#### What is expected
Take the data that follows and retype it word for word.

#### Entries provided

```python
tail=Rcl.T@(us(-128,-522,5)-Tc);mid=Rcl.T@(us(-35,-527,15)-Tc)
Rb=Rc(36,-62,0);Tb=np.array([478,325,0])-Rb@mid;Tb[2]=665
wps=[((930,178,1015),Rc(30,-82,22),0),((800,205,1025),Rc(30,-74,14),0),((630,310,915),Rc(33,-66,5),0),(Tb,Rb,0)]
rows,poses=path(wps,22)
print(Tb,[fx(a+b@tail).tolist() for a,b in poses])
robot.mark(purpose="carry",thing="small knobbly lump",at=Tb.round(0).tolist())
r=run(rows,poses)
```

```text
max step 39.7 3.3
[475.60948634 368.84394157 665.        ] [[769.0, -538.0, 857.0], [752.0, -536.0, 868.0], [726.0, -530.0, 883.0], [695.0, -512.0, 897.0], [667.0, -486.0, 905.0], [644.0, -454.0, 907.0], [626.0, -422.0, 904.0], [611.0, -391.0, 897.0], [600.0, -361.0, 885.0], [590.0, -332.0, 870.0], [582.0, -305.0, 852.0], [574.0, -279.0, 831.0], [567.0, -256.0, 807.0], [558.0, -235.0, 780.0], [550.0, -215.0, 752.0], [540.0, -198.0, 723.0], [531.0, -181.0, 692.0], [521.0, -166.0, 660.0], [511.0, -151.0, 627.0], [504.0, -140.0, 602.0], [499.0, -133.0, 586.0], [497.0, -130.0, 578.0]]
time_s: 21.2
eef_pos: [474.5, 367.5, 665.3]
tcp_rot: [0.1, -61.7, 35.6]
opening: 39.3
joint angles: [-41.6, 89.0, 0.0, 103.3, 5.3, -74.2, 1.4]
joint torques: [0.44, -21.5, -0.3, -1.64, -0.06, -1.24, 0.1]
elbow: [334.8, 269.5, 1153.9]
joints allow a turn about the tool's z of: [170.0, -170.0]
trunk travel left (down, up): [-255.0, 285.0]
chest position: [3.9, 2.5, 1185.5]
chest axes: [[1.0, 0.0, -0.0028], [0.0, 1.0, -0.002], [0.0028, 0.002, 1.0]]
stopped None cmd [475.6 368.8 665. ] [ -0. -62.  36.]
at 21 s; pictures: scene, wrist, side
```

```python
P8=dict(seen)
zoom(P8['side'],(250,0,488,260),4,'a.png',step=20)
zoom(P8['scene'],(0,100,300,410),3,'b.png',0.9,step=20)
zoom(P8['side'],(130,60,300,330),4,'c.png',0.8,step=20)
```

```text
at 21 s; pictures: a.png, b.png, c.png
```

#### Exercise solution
```python
tail=Rcl.T@(us(-128,-522,5)-Tc);mid=Rcl.T@(us(-35,-527,15)-Tc)
Rb=Rc(36,-62,0);Tb=np.array([478,325,0])-Rb@mid;Tb[2]=665
wps=[((930,178,1015),Rc(30,-82,22),0),((800,205,1025),Rc(30,-74,14),0),((630,310,915),Rc(33,-66,5),0),(Tb,Rb,0)]
rows,poses=path(wps,22)
print(Tb,[fx(a+b@tail).tolist() for a,b in poses])
robot.mark(purpose="carry",thing="small knobbly lump",at=Tb.round(0).tolist())
r=run(rows,poses)
```

```text
max step 39.7 3.3
[475.60948634 368.84394157 665.        ] [[769.0, -538.0, 857.0], [752.0, -536.0, 868.0], [726.0, -530.0, 883.0], [695.0, -512.0, 897.0], [667.0, -486.0, 905.0], [644.0, -454.0, 907.0], [626.0, -422.0, 904.0], [611.0, -391.0, 897.0], [600.0, -361.0, 885.0], [590.0, -332.0, 870.0], [582.0, -305.0, 852.0], [574.0, -279.0, 831.0], [567.0, -256.0, 807.0], [558.0, -235.0, 780.0], [550.0, -215.0, 752.0], [540.0, -198.0, 723.0], [531.0, -181.0, 692.0], [521.0, -166.0, 660.0], [511.0, -151.0, 627.0], [504.0, -140.0, 602.0], [499.0, -133.0, 586.0], [497.0, -130.0, 578.0]]
time_s: 21.2
eef_pos: [474.5, 367.5, 665.3]
tcp_rot: [0.1, -61.7, 35.6]
opening: 39.3
joint angles: [-41.6, 89.0, 0.0, 103.3, 5.3, -74.2, 1.4]
joint torques: [0.44, -21.5, -0.3, -1.64, -0.06, -1.24, 0.1]
elbow: [334.8, 269.5, 1153.9]
joints allow a turn about the tool's z of: [170.0, -170.0]
trunk travel left (down, up): [-255.0, 285.0]
chest position: [3.9, 2.5, 1185.5]
chest axes: [[1.0, 0.0, -0.0028], [0.0, 1.0, -0.002], [0.0028, 0.002, 1.0]]
stopped None cmd [475.6 368.8 665. ] [ -0. -62.  36.]
at 21 s; pictures: scene, wrist, side
```

```python
P8=dict(seen)
zoom(P8['side'],(250,0,488,260),4,'a.png',step=20)
zoom(P8['scene'],(0,100,300,410),3,'b.png',0.9,step=20)
zoom(P8['side'],(130,60,300,330),4,'c.png',0.8,step=20)
```

```text
at 21 s; pictures: a.png, b.png, c.png
```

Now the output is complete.